Do hippies come to Austin or does Austin turn you into a hippie?

It’s no big secret that Austin is known for a certain hippie aura. We are the blue island in a sea of red where liberals come to take refuge within our hemp walls and “keep Austin weird.” Now while I must admit that my wife and I did immediately feel a certain comfort and vibe that seemed a comfy home to our liberal leanings, I imagine that much like most places, Austin is probably as diverse a place as any, in the same way that Texas is not solely populated by horse riding, country music loving rodeo enthusiasts (you’d be surprised how many people think that kind of thing).

I’ve always considered myself a fairly moderate person who, while leaning toward the left, tries to always see all sides and keep an open mind to different views. One day, however, as I found myself retrieving my re-usable paper grocery bags from the back of my Toyota Prius gas/electric hybrid in the parking lot of Whole Foods, time seemed to freeze as I suddenly pictured a frame around the image labeled “hippie cliché !” Now, truth be told, I really don’t think I am a hippie. Don’t get me wrong, I don’t think “hippie” is in any way insulting, I just don’t think that I really fit into that mold. Okay, so I only eat whole grains and avoid refined carbohydrates. Even with all these things considered, I just don’t think anyone who knows me would ever describe me as a hippie, and those who joyously count themselves among the hippie ranks would most like only go so far as to possibly call me “hippie friendly”. Maybe an honorary hippie or something.

That’s all beside the point, however. The real question that came to my mind that day was whether Austin truly serves as some kind of magnetic “Mecca” for certain ideals and attracts like-minded people like Devil’s Tower in “Clsoe Encounters of the Third Kind” or whether it perhaps has some kind of hippiefying effect on it’s residents. Knowing the stubborn nature of most of humanity, I’d have to lean toward the former, but like most things, the reality probably lies somewhere in the gray area in between. Most people are probably somewhat affected by their surroundings to some degree, even if they don’t realize it.

…and somewhere, someone is building a replica of the UT clock tower out of mashed potatoes and insisting “This means something!”

4 Comments so far

  1. Jess (unregistered) on February 20th, 2006 @ 3:05 pm

    I think it’s a little of both. I’ve actually given this topic some thought before, and I think that now, as never before, people (at the higher end of the wealth scale, which includes a majority of people in the US) are able to move long-distance to live in places that suit them ideologically or culturally. Once they get there, they have more license to indulge those cultural leanings, surround themselves with more people who agree with them, and get more involved in that way of thinking and being.
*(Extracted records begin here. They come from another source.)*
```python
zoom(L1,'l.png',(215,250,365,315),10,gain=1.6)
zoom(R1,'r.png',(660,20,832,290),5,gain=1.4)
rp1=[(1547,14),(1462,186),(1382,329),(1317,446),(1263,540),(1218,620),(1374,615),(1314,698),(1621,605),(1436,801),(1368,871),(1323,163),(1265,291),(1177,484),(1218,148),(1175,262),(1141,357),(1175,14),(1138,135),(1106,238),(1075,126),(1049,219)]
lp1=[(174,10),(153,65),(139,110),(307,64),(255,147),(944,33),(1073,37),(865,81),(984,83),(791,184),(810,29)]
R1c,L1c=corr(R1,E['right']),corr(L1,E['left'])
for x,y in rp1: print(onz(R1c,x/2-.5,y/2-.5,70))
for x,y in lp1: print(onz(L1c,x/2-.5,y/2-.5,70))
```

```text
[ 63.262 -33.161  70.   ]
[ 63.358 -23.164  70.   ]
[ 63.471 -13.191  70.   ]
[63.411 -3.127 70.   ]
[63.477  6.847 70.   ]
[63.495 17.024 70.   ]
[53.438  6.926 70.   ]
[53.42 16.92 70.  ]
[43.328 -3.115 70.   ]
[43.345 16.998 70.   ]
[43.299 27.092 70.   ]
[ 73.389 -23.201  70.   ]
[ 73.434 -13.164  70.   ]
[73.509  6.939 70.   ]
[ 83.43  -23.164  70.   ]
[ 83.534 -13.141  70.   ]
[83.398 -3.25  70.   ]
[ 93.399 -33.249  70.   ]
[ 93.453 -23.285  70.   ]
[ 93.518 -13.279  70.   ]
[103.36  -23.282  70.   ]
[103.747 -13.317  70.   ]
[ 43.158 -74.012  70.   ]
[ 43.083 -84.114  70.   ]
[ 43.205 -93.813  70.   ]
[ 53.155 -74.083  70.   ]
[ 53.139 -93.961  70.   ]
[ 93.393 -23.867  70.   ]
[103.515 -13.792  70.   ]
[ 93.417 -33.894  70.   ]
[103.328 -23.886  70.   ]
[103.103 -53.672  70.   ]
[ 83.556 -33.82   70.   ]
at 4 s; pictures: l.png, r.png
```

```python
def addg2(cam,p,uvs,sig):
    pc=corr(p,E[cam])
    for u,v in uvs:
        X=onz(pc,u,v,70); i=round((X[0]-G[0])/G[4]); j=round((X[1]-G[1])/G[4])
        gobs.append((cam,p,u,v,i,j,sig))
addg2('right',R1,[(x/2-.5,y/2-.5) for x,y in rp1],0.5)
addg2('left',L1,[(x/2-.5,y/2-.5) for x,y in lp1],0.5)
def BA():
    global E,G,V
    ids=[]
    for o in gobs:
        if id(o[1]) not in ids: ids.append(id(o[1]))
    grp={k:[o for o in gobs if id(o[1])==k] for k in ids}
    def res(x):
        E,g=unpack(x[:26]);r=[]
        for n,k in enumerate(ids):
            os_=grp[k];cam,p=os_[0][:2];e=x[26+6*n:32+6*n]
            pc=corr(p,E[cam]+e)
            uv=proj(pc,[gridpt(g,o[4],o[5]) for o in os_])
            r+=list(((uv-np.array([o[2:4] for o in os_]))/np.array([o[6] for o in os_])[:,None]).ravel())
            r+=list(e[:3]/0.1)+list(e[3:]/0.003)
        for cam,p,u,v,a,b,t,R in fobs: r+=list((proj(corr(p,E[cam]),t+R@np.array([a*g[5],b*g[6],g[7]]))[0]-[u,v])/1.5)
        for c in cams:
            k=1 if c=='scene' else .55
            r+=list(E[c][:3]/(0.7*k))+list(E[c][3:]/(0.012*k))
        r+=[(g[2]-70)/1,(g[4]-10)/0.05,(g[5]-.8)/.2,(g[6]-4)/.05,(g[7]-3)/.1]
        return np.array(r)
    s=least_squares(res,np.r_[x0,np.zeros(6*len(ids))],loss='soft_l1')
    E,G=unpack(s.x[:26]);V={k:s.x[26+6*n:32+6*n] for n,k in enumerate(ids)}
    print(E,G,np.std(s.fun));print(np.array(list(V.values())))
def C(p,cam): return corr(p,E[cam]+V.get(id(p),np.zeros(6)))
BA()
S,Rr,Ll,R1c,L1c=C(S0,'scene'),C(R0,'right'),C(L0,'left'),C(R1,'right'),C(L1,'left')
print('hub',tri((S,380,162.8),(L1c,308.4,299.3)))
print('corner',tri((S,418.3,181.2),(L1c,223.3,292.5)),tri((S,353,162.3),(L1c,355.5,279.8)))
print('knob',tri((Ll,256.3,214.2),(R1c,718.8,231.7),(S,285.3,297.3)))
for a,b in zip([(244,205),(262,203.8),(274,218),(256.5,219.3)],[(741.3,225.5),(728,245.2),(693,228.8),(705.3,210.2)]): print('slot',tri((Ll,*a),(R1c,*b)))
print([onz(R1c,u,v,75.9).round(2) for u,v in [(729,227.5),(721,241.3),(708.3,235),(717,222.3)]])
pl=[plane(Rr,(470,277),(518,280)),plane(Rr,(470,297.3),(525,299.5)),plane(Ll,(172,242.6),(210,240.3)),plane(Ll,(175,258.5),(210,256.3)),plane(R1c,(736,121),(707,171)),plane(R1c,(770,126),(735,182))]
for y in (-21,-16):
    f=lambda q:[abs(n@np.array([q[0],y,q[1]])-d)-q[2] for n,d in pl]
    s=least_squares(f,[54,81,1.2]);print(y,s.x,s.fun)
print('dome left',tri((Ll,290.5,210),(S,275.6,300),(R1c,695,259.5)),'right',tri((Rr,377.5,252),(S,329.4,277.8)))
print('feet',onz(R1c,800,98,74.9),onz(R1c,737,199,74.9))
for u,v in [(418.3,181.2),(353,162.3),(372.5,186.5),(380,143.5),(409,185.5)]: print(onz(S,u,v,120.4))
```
  2. Adam Rice (unregistered) on February 20th, 2006 @ 7:44 pm

    I’ve seen Austin have a hippifying effect on those who were not that way already.

  3. Elmo (unregistered) on February 20th, 2006 @ 7:47 pm

    Toyota Prius? Whole Foods? You don’t mean hippie, you mean YUPPIE.

  4. Heath (unregistered) on February 20th, 2006 @ 8:42 pm

    LOL…Wow, I think that must be the first time in my life anyone has ever called me a yuppie!

    ahhh, gotta love stereotypes and labels, heh!